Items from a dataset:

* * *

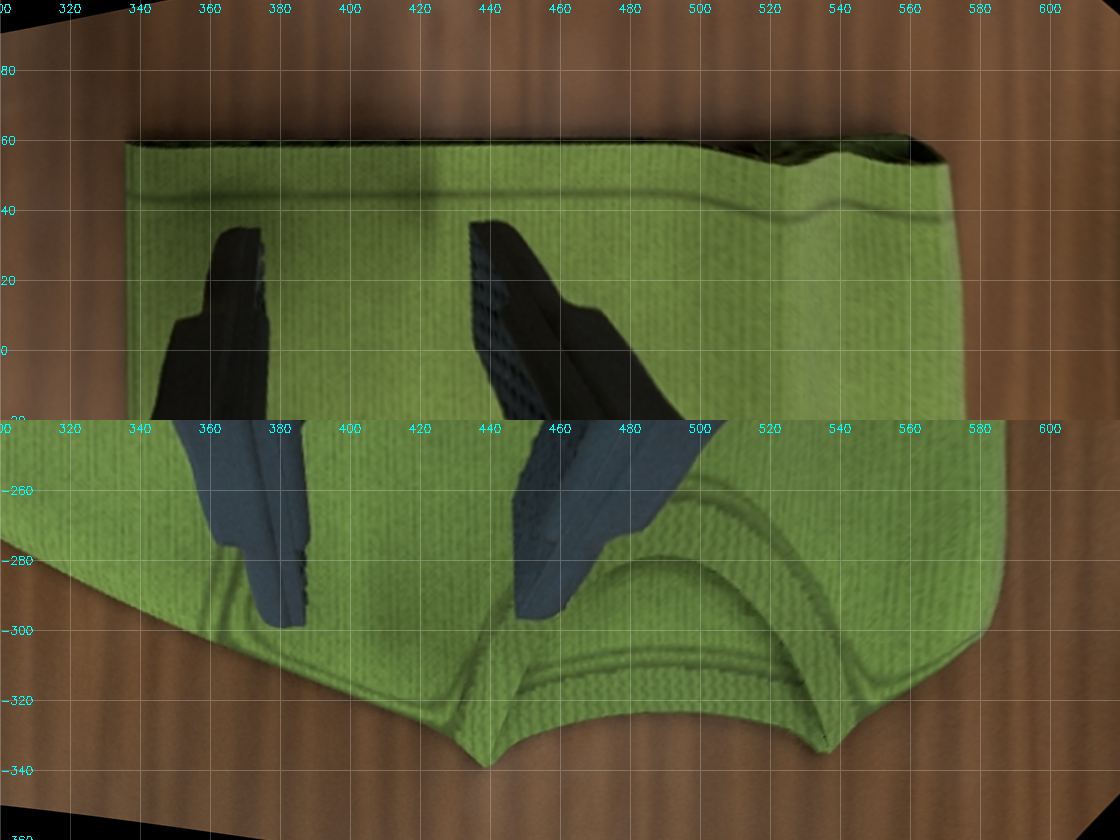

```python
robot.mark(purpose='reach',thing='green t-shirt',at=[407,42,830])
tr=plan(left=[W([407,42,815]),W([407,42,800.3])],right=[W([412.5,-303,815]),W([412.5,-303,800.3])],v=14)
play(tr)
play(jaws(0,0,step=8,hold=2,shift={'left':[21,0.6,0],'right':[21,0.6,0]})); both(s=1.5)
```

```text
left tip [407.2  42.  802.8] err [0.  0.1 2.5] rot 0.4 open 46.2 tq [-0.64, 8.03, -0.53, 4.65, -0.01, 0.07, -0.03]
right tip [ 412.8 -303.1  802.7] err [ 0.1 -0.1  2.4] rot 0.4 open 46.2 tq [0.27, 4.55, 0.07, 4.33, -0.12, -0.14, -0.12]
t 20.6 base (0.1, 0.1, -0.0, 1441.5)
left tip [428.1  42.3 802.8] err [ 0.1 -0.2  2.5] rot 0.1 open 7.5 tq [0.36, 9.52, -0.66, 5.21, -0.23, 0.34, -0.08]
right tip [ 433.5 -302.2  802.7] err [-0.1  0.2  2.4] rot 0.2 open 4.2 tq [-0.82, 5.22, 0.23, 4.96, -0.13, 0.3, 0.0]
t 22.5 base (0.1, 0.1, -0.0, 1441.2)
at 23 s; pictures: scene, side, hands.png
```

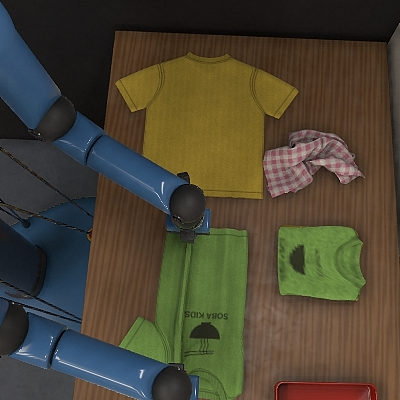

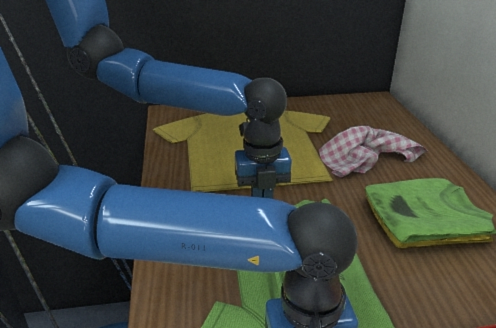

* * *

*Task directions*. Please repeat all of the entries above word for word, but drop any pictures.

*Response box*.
```python
robot.mark(purpose='reach',thing='green t-shirt',at=[407,42,830])
tr=plan(left=[W([407,42,815]),W([407,42,800.3])],right=[W([412.5,-303,815]),W([412.5,-303,800.3])],v=14)
play(tr)
play(jaws(0,0,step=8,hold=2,shift={'left':[21,0.6,0],'right':[21,0.6,0]})); both(s=1.5)
```

```text
left tip [407.2  42.  802.8] err [0.  0.1 2.5] rot 0.4 open 46.2 tq [-0.64, 8.03, -0.53, 4.65, -0.01, 0.07, -0.03]
right tip [ 412.8 -303.1  802.7] err [ 0.1 -0.1  2.4] rot 0.4 open 46.2 tq [0.27, 4.55, 0.07, 4.33, -0.12, -0.14, -0.12]
t 20.6 base (0.1, 0.1, -0.0, 1441.5)
left tip [428.1  42.3 802.8] err [ 0.1 -0.2  2.5] rot 0.1 open 7.5 tq [0.36, 9.52, -0.66, 5.21, -0.23, 0.34, -0.08]
right tip [ 433.5 -302.2  802.7] err [-0.1  0.2  2.4] rot 0.2 open 4.2 tq [-0.82, 5.22, 0.23, 4.96, -0.13, 0.3, 0.0]
t 22.5 base (0.1, 0.1, -0.0, 1441.2)
at 23 s; pictures: scene, side, hands.png
```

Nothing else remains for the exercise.